Sure there will be horrible economic consequences for having left peak oil too late to adjust to smoothly, and sure we're probably going to face a Greater Depression as the rationing over the next decades kicks in, but by the time my kids are in their 30's I'm guessing society will be largely petroleum free and running on electricity, and that includes mining, agriculture (with nuclear synthesised fuels or maybe biochar syngas), electric airships (solar PV on the outside and maybe some backup hydrogen fuel on the inside... and yes I know hydrogen costs a lot of energy to make), fast rail, and hopefully... if we have half a brain, lots of New Urbanism.
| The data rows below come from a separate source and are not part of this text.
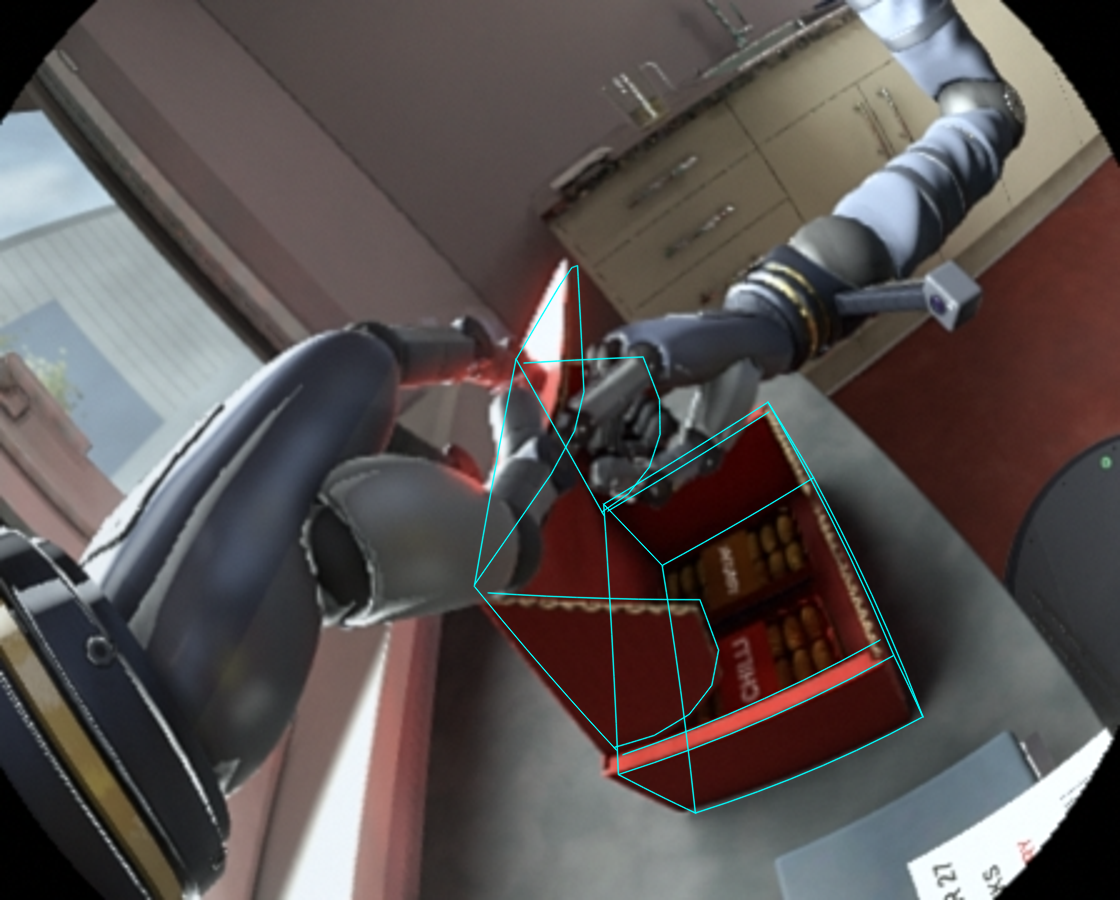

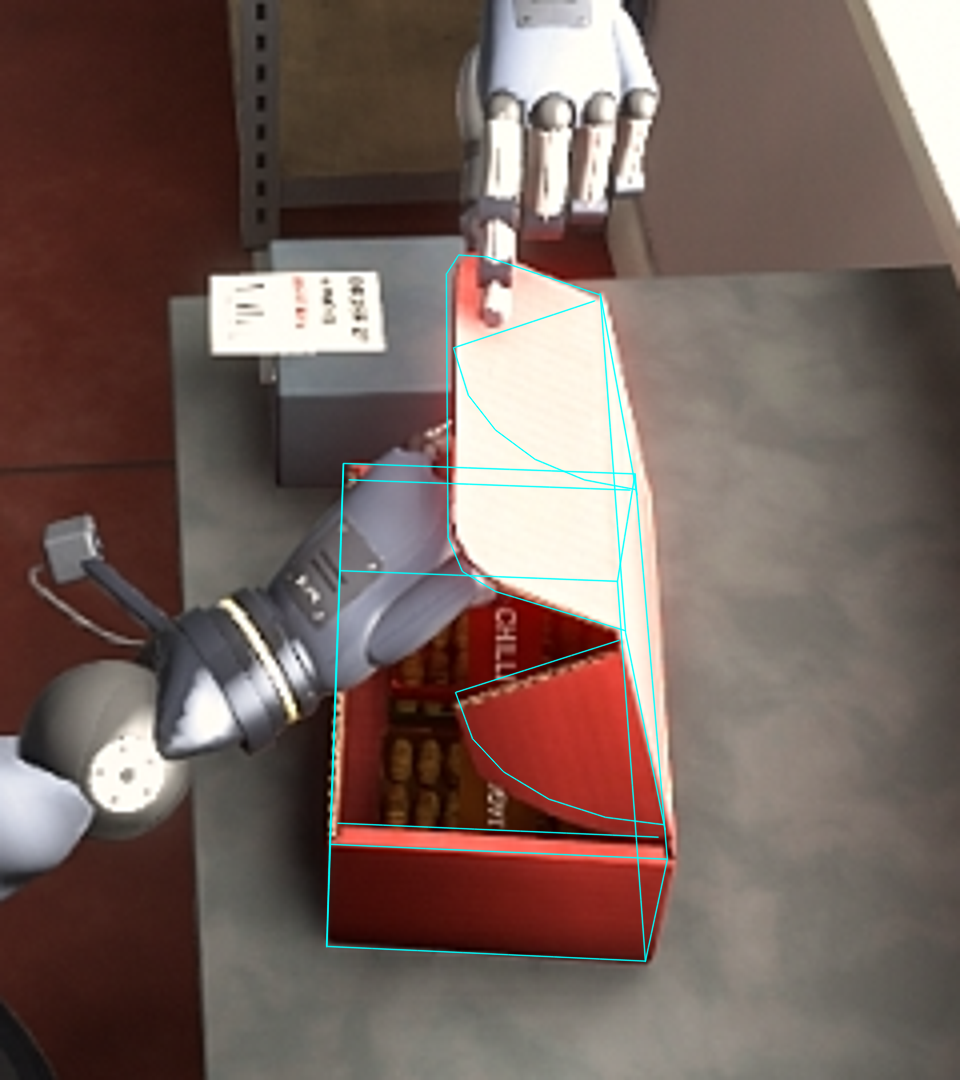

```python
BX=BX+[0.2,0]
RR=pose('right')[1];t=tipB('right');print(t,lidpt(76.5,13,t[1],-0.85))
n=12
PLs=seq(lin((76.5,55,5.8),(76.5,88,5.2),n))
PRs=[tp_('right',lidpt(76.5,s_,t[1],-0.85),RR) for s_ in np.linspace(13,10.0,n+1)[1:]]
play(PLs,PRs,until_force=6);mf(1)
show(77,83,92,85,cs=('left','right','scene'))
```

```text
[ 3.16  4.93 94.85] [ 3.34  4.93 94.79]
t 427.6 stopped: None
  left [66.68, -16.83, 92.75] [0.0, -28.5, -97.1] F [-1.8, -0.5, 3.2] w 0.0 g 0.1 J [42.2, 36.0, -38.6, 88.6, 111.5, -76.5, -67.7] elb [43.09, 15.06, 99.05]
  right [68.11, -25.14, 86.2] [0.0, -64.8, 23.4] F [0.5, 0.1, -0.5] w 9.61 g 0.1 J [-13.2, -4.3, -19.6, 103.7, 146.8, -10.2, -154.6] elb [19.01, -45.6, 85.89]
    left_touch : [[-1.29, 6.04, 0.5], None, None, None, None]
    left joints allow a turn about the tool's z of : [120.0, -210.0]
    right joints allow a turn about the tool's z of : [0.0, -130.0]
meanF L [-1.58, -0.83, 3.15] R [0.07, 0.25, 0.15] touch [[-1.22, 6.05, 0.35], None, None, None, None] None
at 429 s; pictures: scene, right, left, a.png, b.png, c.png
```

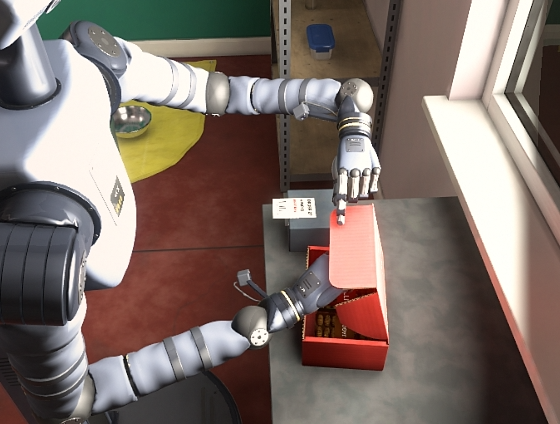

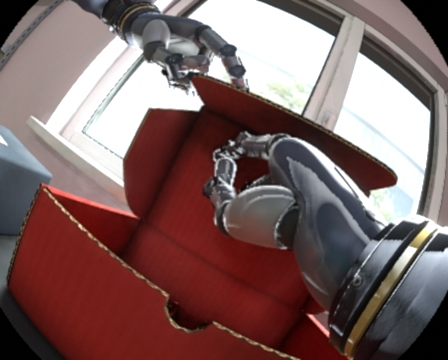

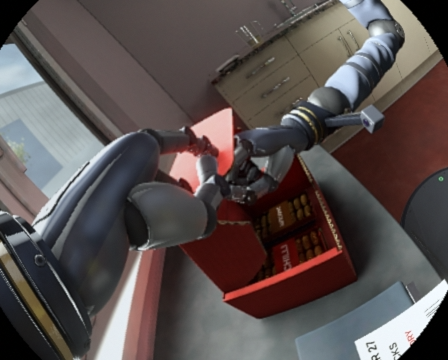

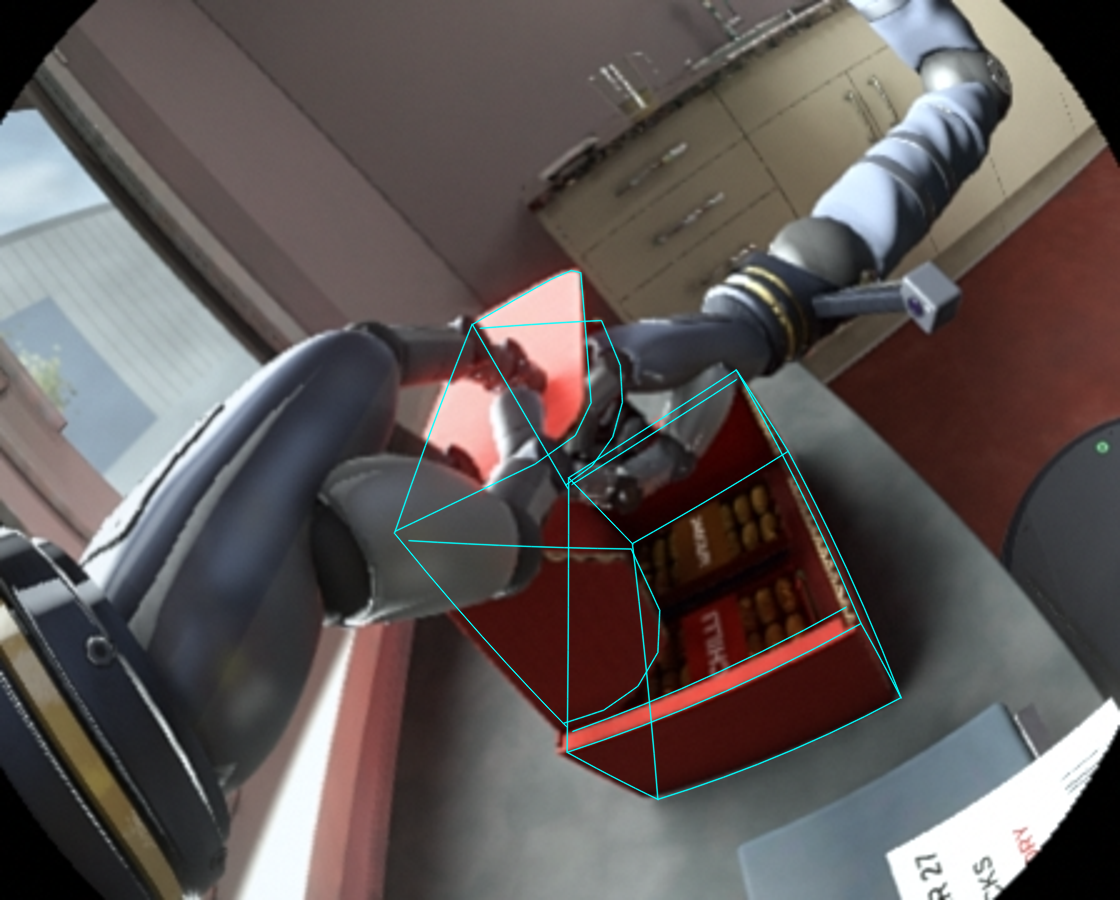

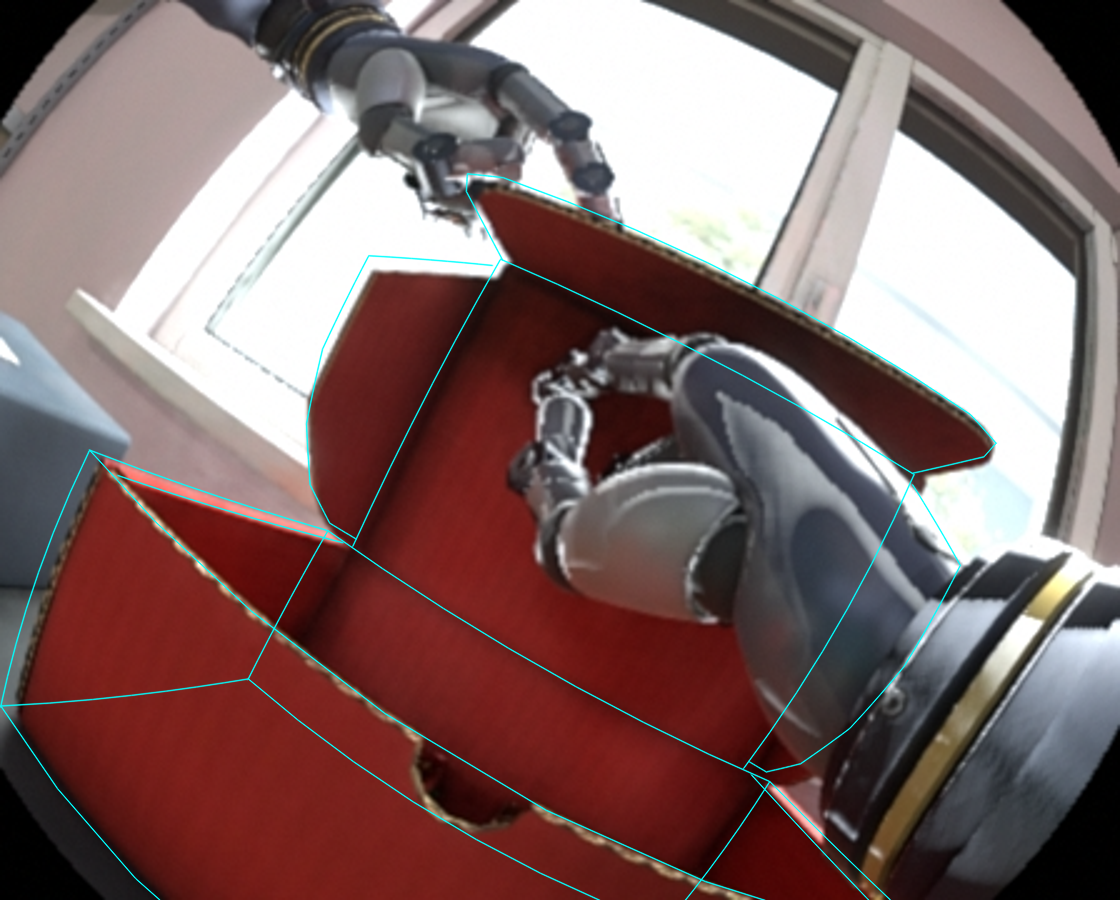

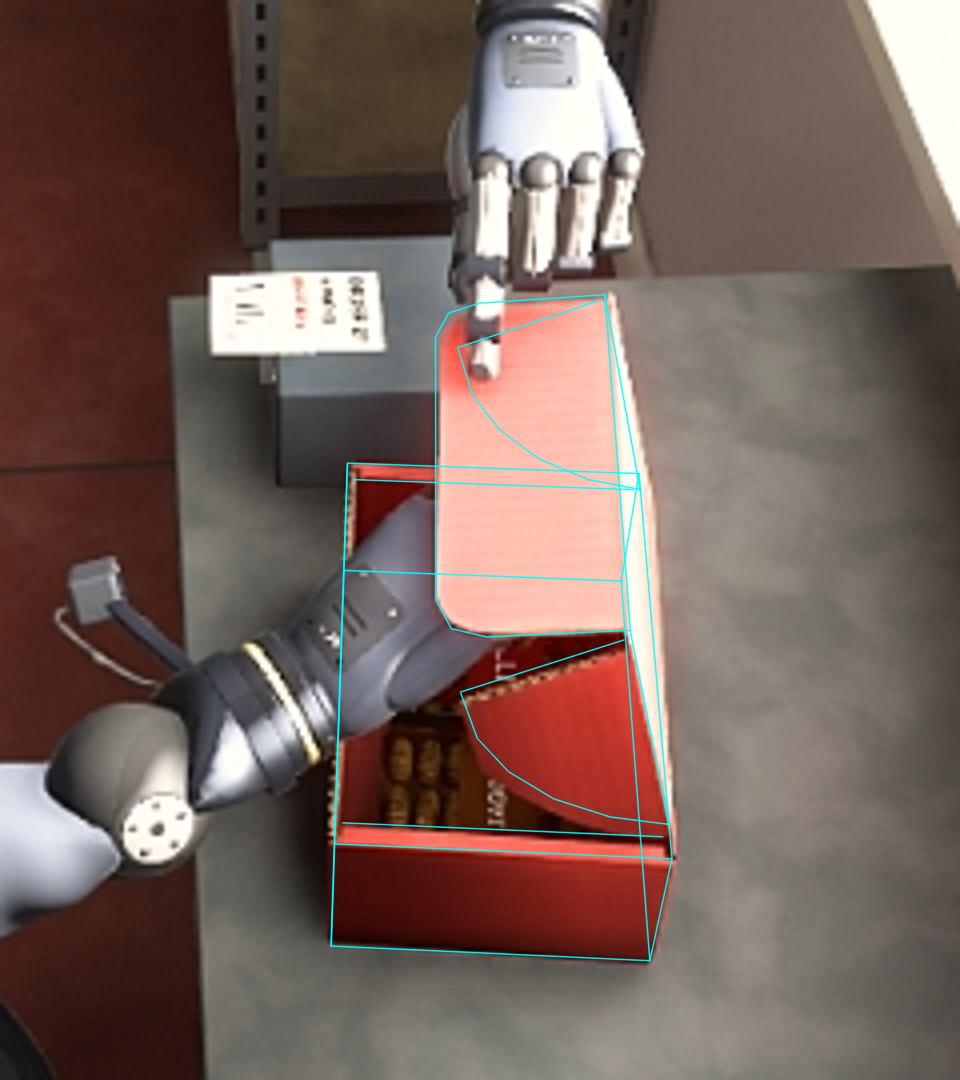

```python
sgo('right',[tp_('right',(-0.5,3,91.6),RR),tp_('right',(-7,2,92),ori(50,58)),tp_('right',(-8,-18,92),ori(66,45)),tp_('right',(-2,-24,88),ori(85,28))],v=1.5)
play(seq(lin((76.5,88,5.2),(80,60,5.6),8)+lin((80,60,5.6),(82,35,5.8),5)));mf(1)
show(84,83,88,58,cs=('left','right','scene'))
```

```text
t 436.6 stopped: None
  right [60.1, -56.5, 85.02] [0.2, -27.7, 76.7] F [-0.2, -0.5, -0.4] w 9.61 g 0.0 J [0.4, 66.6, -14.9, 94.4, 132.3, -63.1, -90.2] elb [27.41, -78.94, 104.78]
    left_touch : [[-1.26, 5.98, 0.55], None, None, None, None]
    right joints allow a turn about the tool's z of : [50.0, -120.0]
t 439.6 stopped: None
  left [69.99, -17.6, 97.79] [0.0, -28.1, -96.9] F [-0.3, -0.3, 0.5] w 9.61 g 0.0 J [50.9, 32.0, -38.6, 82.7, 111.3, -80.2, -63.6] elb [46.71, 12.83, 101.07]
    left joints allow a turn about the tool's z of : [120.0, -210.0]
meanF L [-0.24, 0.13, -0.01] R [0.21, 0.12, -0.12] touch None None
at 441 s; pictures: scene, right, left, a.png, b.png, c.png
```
(See this... my favourite summary of New Urbanism in 3 minutes. I hope Kunstler's seen this!)
http://www.youtube.com/watch?v=VGJt_YXIoJI

Re: Fission FAQ v 1.5

Unread postPosted: Mon 27 Sep 2010, 19:31:33
by dissident
but there are problems caused by the fact that the Lead and Lead-Bisimuth alloys are very dense, which can cause erosion of the piping as they are pumped from the core to the heat exchangers and back.


Actually the erosion is related to the fact that lead dissolves iron. The solution to this problem is to induce continuous iron oxide formation on the pipe interior wall.

article link

One of the Soviet sub reactor designs based on lead-bismuth is now being commercialized for small scale applications.

Bellona link for LOLz

Russian press link

Re: Fission FAQ v 1.5

Unread postPosted: Tue 15 May 2012, 08:16:03
by Frank
A lot of the data that Tanada presented in the early part of this thread was from circa 2006; has there been any significant updates on fuel availability, etc.? What's the industries "take" on Japan's moving reactors off-line and Germany's supposed interest in doing the same? (If it's off-topic I understand.)